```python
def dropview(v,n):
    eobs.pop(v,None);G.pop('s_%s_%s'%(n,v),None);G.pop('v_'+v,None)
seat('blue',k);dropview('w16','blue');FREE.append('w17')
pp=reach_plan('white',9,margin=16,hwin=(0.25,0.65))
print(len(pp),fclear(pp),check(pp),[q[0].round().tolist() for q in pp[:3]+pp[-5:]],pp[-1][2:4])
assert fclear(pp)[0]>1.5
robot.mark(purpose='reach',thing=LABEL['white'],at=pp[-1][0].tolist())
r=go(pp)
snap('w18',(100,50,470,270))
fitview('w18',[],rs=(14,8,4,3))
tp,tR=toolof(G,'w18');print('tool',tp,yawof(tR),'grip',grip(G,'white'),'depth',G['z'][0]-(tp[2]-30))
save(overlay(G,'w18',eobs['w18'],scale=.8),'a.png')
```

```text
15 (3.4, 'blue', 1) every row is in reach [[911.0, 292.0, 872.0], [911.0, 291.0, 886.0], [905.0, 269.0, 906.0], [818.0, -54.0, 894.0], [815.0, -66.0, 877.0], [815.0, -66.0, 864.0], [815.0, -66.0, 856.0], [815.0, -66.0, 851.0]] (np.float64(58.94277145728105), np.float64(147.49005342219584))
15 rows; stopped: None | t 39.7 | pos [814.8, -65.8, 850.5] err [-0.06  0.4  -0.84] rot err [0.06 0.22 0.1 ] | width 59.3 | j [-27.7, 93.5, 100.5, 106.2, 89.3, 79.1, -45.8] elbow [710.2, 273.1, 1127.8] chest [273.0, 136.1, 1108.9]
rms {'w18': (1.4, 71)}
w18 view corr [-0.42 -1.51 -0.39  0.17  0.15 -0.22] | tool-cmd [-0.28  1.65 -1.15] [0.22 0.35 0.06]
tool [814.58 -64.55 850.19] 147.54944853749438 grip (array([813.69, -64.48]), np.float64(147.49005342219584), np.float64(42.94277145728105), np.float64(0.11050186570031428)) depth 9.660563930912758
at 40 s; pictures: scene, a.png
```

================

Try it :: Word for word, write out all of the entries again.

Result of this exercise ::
```python
def dropview(v,n):
    eobs.pop(v,None);G.pop('s_%s_%s'%(n,v),None);G.pop('v_'+v,None)
seat('blue',k);dropview('w16','blue');FREE.append('w17')
pp=reach_plan('white',9,margin=16,hwin=(0.25,0.65))
print(len(pp),fclear(pp),check(pp),[q[0].round().tolist() for q in pp[:3]+pp[-5:]],pp[-1][2:4])
assert fclear(pp)[0]>1.5
robot.mark(purpose='reach',thing=LABEL['white'],at=pp[-1][0].tolist())
r=go(pp)
snap('w18',(100,50,470,270))
fitview('w18',[],rs=(14,8,4,3))
tp,tR=toolof(G,'w18');print('tool',tp,yawof(tR),'grip',grip(G,'white'),'depth',G['z'][0]-(tp[2]-30))
save(overlay(G,'w18',eobs['w18'],scale=.8),'a.png')
```

```text
15 (3.4, 'blue', 1) every row is in reach [[911.0, 292.0, 872.0], [911.0, 291.0, 886.0], [905.0, 269.0, 906.0], [818.0, -54.0, 894.0], [815.0, -66.0, 877.0], [815.0, -66.0, 864.0], [815.0, -66.0, 856.0], [815.0, -66.0, 851.0]] (np.float64(58.94277145728105), np.float64(147.49005342219584))
15 rows; stopped: None | t 39.7 | pos [814.8, -65.8, 850.5] err [-0.06  0.4  -0.84] rot err [0.06 0.22 0.1 ] | width 59.3 | j [-27.7, 93.5, 100.5, 106.2, 89.3, 79.1, -45.8] elbow [710.2, 273.1, 1127.8] chest [273.0, 136.1, 1108.9]
rms {'w18': (1.4, 71)}
w18 view corr [-0.42 -1.51 -0.39  0.17  0.15 -0.22] | tool-cmd [-0.28  1.65 -1.15] [0.22 0.35 0.06]
tool [814.58 -64.55 850.19] 147.54944853749438 grip (array([813.69, -64.48]), np.float64(147.49005342219584), np.float64(42.94277145728105), np.float64(0.11050186570031428)) depth 9.660563930912758
at 40 s; pictures: scene, a.png
```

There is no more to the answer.